Hellbound Train spans the majority of Tibbetts’ career, from his third album and ECM debut, 1982’s Northern Song, to his most recent release, 2018’s Life Of. The guitarist toiled over the sequencing of the compilation, veering away from strict chronology to craft a double album that could be listened to as a set of music in its own right. In some cases, that took the form of mini-suites from a single album where the music didn’t make sense divorced of its original context, particularly in the case of Big Map Idea (1989), The Fall of Us All (1994) and A Man About a Horse (2002).
“Could you break up A Love Supreme?” Tibbetts asks. “I had trouble with the blue and red Beatles compilations because they were taken out of context. It was like suddenly landing in seven different countries in 20 minutes.”
The Fab Four are a constant point of reference for Tibbetts. He essentially picked up the guitar under the sway of ’60s rock, but discovered new possibilities when he heard John Lennon’s “Tomorrow Never Knows” at the end of Revolver. In that one heady track are rooted the swirling drones and absorbing soundscapes that make up much of Tibbetts’ own catalogue.
“I think ‘Tomorrow Never Knows’ was a key moment for everybody that put on Revolver and realized that the mop tops were gone,” he explains. “It didn’t make sense to trade Beatles chewing gum cards anymore — the gum wasn’t that good anyway. But something had happened. We accepted whatever our four versions of Moses were bringing down from the mountaintop. They were tablets, and we would study them accordingly.”
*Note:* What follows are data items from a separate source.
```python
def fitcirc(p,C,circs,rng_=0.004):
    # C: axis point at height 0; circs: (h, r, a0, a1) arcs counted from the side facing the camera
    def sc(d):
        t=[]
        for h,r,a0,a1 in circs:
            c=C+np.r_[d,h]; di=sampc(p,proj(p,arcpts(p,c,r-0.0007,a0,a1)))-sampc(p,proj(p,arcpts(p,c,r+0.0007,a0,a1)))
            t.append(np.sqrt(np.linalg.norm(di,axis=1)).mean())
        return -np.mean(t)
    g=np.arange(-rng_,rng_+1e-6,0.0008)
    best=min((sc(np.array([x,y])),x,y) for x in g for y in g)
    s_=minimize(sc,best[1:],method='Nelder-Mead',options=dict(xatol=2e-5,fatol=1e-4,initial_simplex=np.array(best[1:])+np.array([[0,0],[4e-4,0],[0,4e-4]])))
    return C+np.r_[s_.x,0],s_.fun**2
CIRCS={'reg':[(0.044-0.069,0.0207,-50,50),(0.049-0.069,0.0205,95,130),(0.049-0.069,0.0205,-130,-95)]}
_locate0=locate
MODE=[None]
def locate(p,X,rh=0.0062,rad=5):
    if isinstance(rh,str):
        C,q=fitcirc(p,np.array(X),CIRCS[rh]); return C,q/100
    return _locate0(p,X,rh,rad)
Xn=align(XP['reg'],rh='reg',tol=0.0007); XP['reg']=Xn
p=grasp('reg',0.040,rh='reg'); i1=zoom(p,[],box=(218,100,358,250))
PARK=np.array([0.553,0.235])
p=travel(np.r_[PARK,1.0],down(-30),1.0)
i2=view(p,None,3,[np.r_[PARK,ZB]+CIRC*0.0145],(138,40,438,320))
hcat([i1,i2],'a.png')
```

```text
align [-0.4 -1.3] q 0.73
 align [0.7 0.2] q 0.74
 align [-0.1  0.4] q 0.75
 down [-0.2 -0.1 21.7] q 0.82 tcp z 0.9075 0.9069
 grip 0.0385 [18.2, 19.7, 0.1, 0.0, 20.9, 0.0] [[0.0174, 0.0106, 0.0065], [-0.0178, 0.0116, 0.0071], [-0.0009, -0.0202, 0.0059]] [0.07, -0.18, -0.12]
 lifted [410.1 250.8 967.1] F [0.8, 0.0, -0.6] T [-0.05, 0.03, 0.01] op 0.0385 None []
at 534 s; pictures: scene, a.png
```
Another key influence on the music of Hellbound Train, especially the decade beginning in the late 1980s that is the anthology’s main focus, was Tibbetts’ extensive travels in Nepal and Bali. “There are a few things that we know work in the propagation of music,” he says. “One of them is coffee. Travel also works. It helps to be away from yourself and away from music. When I travel, I come back with a different perspective on the music that I’ve been making. It helps you stop breeding with yourself, so you don’t end up with blue skin and six fingers.”
Perhaps an even more important perspective to Tibbetts’ art is that of percussionist Marc Anderson, the one other constant throughout the recordings on Hellbound Train. “He’s the key part,” Tibbetts insists. “If I can make Marc smile, if I see him nodding and playing hard, then I know it works. He’s a very wise man, he’s helpful on many different levels, he’s a very calm presence on the road and he can play his ass off.”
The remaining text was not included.